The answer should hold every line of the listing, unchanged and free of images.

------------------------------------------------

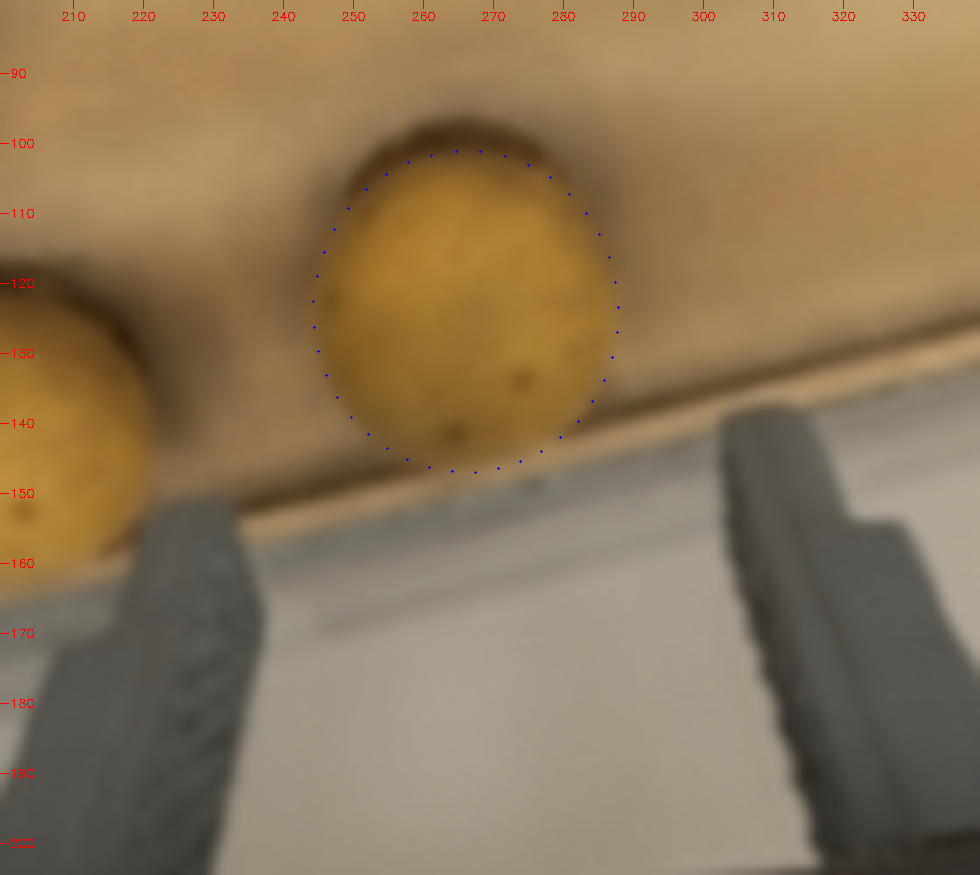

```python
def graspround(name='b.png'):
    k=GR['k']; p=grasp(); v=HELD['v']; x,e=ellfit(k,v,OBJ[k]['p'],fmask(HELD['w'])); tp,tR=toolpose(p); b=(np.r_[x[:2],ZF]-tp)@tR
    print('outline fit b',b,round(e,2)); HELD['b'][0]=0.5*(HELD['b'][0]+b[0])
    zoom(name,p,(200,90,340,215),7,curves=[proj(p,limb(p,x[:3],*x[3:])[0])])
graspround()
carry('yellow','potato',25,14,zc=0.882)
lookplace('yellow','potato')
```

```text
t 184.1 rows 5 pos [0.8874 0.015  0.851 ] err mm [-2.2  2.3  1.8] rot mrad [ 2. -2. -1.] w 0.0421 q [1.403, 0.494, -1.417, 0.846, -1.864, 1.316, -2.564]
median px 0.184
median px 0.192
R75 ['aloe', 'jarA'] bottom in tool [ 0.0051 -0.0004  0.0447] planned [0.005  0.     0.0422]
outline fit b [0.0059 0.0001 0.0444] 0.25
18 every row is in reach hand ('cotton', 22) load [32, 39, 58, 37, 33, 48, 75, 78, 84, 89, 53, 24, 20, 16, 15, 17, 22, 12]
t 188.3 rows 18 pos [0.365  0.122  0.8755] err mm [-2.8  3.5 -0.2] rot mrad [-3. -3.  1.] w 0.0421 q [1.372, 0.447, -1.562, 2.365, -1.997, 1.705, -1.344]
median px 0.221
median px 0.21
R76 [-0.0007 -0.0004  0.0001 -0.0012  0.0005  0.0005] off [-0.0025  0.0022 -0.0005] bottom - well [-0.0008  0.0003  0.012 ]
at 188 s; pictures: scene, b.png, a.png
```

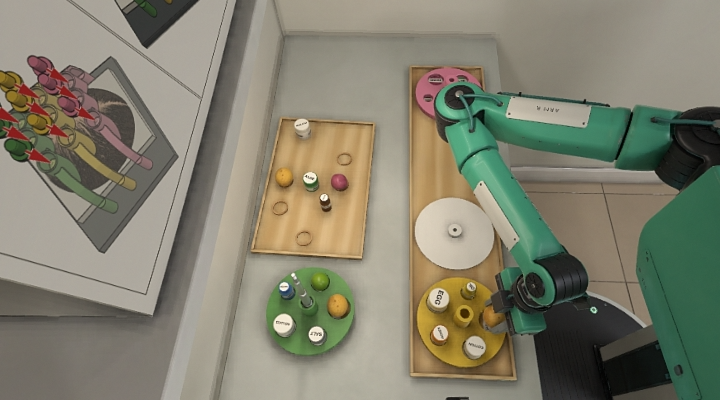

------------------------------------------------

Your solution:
```python
def graspround(name='b.png'):
    k=GR['k']; p=grasp(); v=HELD['v']; x,e=ellfit(k,v,OBJ[k]['p'],fmask(HELD['w'])); tp,tR=toolpose(p); b=(np.r_[x[:2],ZF]-tp)@tR
    print('outline fit b',b,round(e,2)); HELD['b'][0]=0.5*(HELD['b'][0]+b[0])
    zoom(name,p,(200,90,340,215),7,curves=[proj(p,limb(p,x[:3],*x[3:])[0])])
graspround()
carry('yellow','potato',25,14,zc=0.882)
lookplace('yellow','potato')
```

```text
t 184.1 rows 5 pos [0.8874 0.015  0.851 ] err mm [-2.2  2.3  1.8] rot mrad [ 2. -2. -1.] w 0.0421 q [1.403, 0.494, -1.417, 0.846, -1.864, 1.316, -2.564]
median px 0.184
median px 0.192
R75 ['aloe', 'jarA'] bottom in tool [ 0.0051 -0.0004  0.0447] planned [0.005  0.     0.0422]
outline fit b [0.0059 0.0001 0.0444] 0.25
18 every row is in reach hand ('cotton', 22) load [32, 39, 58, 37, 33, 48, 75, 78, 84, 89, 53, 24, 20, 16, 15, 17, 22, 12]
t 188.3 rows 18 pos [0.365  0.122  0.8755] err mm [-2.8  3.5 -0.2] rot mrad [-3. -3.  1.] w 0.0421 q [1.372, 0.447, -1.562, 2.365, -1.997, 1.705, -1.344]
median px 0.221
median px 0.21
R76 [-0.0007 -0.0004  0.0001 -0.0012  0.0005  0.0005] off [-0.0025  0.0022 -0.0005] bottom - well [-0.0008  0.0003  0.012 ]
at 188 s; pictures: scene, b.png, a.png
```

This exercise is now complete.